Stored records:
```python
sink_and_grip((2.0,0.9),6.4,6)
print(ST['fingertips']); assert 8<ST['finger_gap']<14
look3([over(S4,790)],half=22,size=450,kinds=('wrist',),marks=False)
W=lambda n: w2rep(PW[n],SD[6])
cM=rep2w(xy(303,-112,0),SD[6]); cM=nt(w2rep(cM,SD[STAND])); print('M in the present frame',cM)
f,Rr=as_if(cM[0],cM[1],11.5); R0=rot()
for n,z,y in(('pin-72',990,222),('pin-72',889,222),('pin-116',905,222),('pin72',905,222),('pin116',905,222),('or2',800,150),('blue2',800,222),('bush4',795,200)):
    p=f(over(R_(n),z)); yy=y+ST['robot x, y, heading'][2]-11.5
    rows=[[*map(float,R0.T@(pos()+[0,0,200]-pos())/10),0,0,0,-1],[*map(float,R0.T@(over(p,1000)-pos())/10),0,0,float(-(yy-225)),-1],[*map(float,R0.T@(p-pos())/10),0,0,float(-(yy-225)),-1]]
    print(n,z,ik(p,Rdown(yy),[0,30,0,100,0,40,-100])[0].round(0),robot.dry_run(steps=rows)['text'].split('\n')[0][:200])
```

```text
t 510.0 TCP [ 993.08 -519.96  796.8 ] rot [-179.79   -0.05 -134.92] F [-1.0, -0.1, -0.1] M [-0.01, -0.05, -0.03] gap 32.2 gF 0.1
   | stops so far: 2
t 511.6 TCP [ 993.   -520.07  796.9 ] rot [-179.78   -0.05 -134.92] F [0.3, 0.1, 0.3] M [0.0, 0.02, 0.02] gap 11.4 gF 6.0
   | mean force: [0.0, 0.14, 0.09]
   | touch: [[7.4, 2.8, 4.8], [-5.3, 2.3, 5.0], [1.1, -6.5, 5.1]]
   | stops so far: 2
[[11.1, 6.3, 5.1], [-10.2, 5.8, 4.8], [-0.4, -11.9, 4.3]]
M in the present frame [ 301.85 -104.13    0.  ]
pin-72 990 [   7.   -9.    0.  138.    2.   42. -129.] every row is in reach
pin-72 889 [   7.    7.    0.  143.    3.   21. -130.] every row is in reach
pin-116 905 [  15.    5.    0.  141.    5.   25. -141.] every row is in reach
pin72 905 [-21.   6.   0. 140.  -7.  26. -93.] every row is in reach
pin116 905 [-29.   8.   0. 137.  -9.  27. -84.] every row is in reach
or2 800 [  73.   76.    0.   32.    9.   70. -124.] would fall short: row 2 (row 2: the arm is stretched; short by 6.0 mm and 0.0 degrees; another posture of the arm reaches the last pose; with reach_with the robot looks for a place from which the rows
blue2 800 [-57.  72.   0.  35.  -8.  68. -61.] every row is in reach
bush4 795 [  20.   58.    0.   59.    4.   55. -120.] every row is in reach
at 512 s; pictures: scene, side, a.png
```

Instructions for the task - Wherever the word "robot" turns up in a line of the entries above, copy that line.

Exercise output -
    p=f(over(R_(n),z)); yy=y+ST['robot x, y, heading'][2]-11.5
    print(n,z,ik(p,Rdown(yy),[0,30,0,100,0,40,-100])[0].round(0),robot.dry_run(steps=rows)['text'].split('\n')[0][:200])
or2 800 [  73.   76.    0.   32.    9.   70. -124.] would fall short: row 2 (row 2: the arm is stretched; short by 6.0 mm and 0.0 degrees; another posture of the arm reaches the last pose; with reach_with the robot looks for a place from which the rows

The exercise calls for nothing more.